[PATCH v7 01/31] iov_iter: Add ITER_XARRAY

David Howells dhowells at redhat.com
Sun Apr 25 14:58:02 BST 2021


Al Viro <viro at zeniv.linux.org.uk> wrote:

> > +struct address_space;
> >  struct pipe_inode_info;
> >  
> >  struct kvec {
> 
> What is that chunk for?

Ah, that can go.  It used to be ITER_MAPPING.

> > +		}),
> > +		({
> > +		rem = copy_mc_to_page(v.bv_page, v.bv_offset,
> > +				      (from += v.bv_len) - v.bv_len, v.bv_len);
> > +		if (rem) {
> > +			curr_addr = (unsigned long) from;
> > +			bytes = curr_addr - s_addr - rem;
> > +			rcu_read_unlock();
> > +			return bytes;
> > +		}
> 
> That's broken, same way as kvec and bvec cases are in the same primitive.
> Iterator not advanced on failure halfway through.

Okay.  I just copied what ITER_BVEC does.  Should this be handled in
iterate_and_advance() rather than in the code snippets it takes as parameters?

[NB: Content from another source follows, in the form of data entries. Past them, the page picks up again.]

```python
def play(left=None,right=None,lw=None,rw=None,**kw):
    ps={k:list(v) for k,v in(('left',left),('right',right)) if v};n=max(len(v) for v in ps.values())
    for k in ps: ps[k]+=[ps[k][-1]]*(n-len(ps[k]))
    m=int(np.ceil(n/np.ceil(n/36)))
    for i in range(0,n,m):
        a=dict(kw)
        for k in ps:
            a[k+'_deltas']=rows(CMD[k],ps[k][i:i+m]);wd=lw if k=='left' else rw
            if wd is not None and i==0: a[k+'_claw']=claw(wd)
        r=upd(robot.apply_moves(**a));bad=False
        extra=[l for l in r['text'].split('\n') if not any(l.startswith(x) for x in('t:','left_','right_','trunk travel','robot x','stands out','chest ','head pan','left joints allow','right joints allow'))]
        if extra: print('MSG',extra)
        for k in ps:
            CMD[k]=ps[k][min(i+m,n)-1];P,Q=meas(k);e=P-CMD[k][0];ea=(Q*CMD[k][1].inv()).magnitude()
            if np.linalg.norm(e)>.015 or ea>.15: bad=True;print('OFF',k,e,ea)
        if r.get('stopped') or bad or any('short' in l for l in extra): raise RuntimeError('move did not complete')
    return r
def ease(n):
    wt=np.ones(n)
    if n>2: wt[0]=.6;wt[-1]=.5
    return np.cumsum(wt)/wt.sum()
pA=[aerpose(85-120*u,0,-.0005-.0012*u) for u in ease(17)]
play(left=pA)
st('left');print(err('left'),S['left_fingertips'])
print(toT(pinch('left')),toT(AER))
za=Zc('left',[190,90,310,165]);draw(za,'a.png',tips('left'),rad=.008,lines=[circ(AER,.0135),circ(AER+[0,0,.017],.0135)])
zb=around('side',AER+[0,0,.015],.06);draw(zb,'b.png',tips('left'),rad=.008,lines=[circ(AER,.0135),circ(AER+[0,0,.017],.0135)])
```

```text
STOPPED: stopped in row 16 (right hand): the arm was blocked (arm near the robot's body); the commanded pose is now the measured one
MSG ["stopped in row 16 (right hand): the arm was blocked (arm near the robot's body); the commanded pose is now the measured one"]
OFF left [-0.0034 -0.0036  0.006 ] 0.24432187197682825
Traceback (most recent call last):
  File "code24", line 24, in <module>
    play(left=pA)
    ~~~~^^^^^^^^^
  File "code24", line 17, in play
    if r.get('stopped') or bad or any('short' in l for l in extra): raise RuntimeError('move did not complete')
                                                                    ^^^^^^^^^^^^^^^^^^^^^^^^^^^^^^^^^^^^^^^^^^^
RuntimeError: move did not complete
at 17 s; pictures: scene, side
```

But for the moment, I guess I should just add:

	i->iov_offset += bytes;

to all three (kvec, bvec and xarray)?

> > @@ -1246,7 +1349,8 @@ unsigned long iov_iter_alignment(const struct iov_iter *i)
> >  	iterate_all_kinds(i, size, v,
> >  		(res |= (unsigned long)v.iov_base | v.iov_len, 0),
> >  		res |= v.bv_offset | v.bv_len,
> > -		res |= (unsigned long)v.iov_base | v.iov_len
> > +		res |= (unsigned long)v.iov_base | v.iov_len,
> > +		res |= v.bv_offset | v.bv_len
> >  	)
> >  	return res;
> >  }
> 
> Hmm...  That looks like a really bad overkill - do you need anything beyond
> count and iov_offset in that case + perhaps "do we have the very last page"?
> IOW, do you need to iterate anything at all here?  What am I missing here?

Good point.  I wonder, even, if the alignment could just be set to 1.  There's
no kdoc description on the function that says what the result is meant to
represent.

> > @@ -1268,7 +1372,9 @@ unsigned long iov_iter_gap_alignment(const struct iov_iter *i)
> > ...
> Very limited use; it shouldn't be called for anything other than IOV_ITER case.
Should that just be cut down, then?

> > @@ -1849,7 +2111,12 @@ int iov_iter_for_each_range(struct iov_iter *i, size_t bytes,
> > ...
> 
> Would be easier to have that sucker removed first...

I could do that.  I'd rather not do that here since it hasn't sat in
linux-next, but since nothing uses it, but Linus might permit it.